Their forecast has been based on what they see as the inability of many companies to increase production due to the ongoing economic impacts of the coronavirus disease (COVID-19) pandemic, which would mean a balance in supply and demand, according to Al Arabiya.
The funds’ outlook on future trends of crude prices has changed from their prediction of declines last year as a result of global lockdowns, a forecast that led to gains of about 26.8 percent, revealed eVestment data.
Brent crude prices have risen by around 59 percent since the beginning of November on the back of the discovery of COVID-19 vaccines, last week almost hitting pre-pandemic levels of $60 per barrel.

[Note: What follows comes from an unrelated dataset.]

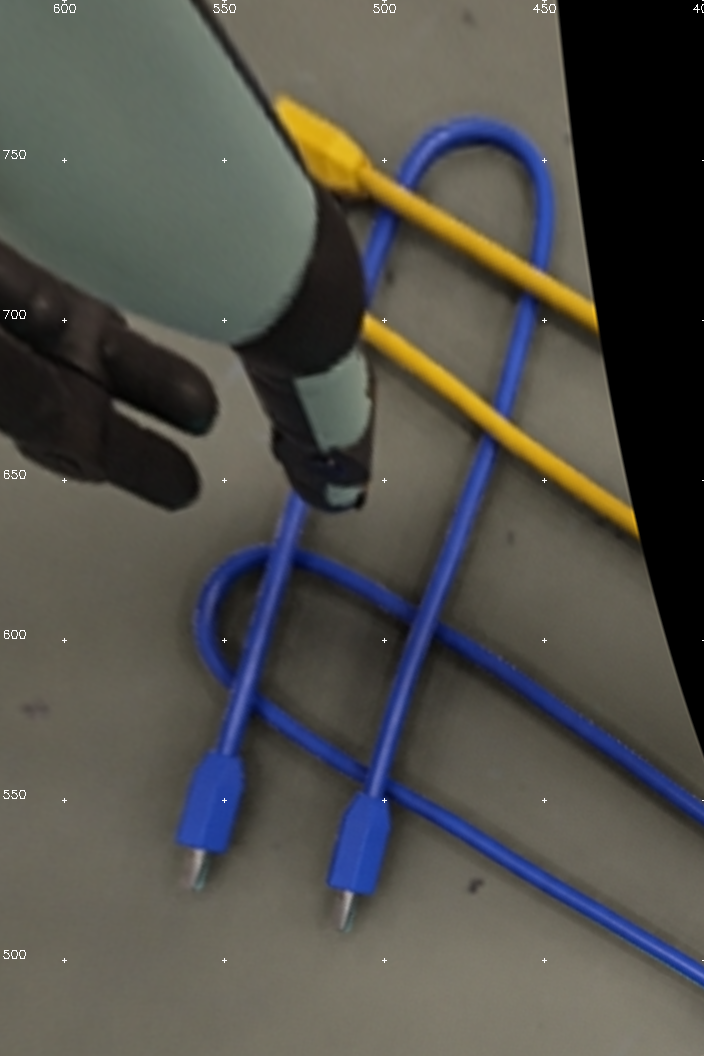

David Tawil, co-founder of the Maglan Capital hedge fund, said that crude prices would recover quickly as the world vaccination program and a return to international travel picked up speed, hitting between $70 and $80 per barrel by the end of the year.
“(Oil) demand will recover across the board, led by Asia-Pacific and North America,” Reuters reported, citing a recent research note by Fitch Solutions.
Oil prices derive their upward momentum from supply reduction in the market. Global crude and condensate production volume decreased around 8 percent in December compared to February, just before the COVID-19 outbreak started take hold around the world, according to Rystad Energy data.
Meanwhile, hedge funds increased their holdings in major US oil companies such as Exxon Mobil, ConocoPhillips, and Chevron Corp., said Al Arabiya.